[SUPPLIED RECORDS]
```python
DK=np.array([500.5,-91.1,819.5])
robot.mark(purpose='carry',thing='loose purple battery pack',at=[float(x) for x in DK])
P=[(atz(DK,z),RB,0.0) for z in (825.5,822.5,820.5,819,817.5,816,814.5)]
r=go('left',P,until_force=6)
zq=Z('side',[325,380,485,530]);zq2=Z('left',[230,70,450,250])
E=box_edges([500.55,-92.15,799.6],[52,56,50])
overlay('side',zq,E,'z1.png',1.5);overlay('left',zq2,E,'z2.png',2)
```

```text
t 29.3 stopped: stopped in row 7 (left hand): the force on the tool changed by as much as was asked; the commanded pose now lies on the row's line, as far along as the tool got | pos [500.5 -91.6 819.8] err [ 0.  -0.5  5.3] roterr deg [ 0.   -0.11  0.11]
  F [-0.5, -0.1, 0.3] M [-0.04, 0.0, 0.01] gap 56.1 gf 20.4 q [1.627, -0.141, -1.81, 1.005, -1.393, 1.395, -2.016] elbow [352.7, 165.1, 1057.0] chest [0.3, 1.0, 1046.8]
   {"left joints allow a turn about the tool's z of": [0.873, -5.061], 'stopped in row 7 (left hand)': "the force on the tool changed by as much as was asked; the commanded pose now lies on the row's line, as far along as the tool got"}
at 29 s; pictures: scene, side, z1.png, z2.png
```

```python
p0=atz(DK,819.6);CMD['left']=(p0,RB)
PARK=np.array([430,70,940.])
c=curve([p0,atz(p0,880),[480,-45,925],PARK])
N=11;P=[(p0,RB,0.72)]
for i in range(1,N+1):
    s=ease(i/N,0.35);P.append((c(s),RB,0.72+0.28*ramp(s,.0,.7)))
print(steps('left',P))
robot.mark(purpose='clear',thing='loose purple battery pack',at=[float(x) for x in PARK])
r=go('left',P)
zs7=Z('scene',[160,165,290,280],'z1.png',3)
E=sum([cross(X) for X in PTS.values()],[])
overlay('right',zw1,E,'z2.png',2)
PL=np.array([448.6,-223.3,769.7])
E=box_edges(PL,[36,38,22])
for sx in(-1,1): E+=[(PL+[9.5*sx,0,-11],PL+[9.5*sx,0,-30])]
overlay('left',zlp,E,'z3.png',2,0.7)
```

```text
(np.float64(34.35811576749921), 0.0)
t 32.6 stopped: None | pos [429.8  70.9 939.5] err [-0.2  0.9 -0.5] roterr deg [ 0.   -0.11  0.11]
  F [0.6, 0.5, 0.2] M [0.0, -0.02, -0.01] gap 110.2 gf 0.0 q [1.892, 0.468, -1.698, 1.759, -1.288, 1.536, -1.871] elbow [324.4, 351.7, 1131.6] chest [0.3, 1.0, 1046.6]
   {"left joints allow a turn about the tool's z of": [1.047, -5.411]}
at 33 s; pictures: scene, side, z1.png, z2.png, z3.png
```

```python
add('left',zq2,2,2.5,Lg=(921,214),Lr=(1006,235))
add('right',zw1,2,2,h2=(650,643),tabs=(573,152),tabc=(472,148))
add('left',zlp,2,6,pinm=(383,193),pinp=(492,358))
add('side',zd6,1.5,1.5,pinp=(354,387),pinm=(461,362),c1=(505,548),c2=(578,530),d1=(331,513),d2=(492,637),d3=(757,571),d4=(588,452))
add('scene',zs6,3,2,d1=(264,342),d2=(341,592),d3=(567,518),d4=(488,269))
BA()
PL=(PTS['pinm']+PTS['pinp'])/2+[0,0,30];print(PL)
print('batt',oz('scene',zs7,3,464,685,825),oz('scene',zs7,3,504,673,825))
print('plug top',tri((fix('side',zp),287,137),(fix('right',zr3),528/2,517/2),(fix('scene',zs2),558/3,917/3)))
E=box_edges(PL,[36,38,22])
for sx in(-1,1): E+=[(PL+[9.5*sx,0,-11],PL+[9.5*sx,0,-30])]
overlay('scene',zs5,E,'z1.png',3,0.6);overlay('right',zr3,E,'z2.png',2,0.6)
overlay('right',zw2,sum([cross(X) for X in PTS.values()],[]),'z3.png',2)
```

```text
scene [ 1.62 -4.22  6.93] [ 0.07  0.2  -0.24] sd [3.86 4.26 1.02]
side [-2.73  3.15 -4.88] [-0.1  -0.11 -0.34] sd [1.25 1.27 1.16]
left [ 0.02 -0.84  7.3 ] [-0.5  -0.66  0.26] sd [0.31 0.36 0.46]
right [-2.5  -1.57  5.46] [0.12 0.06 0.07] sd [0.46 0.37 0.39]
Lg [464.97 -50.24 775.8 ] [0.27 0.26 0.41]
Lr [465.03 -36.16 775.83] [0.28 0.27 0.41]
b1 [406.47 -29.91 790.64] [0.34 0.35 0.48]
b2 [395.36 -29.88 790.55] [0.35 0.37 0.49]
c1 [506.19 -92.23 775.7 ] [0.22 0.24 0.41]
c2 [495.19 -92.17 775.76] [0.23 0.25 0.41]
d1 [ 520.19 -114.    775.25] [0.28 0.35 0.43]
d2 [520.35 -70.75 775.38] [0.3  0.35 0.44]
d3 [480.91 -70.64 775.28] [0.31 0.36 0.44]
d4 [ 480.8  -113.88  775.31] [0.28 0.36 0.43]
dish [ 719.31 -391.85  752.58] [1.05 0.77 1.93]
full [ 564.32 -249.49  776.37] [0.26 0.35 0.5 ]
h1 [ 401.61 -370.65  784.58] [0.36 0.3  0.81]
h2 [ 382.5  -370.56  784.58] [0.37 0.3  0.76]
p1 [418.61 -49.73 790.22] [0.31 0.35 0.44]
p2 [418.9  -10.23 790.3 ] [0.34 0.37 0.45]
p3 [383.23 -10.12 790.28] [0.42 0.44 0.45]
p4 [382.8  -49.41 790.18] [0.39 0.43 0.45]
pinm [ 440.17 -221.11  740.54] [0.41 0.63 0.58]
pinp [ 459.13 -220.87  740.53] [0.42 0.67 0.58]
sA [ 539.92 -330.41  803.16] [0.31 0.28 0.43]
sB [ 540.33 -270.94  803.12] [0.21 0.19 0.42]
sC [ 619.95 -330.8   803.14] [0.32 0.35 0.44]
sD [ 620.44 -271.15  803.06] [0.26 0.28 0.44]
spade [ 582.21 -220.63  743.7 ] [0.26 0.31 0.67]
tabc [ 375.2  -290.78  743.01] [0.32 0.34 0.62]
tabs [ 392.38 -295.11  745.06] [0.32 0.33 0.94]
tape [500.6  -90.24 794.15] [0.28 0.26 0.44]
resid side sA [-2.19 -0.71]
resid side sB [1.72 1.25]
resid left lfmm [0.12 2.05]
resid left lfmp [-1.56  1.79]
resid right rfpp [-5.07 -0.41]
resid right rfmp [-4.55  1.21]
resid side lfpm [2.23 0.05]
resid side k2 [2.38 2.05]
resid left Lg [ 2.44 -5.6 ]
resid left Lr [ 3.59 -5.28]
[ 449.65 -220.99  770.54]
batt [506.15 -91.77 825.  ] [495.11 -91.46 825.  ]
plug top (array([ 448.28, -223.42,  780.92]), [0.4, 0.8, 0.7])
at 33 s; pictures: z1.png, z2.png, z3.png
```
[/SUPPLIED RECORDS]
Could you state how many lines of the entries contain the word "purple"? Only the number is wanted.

2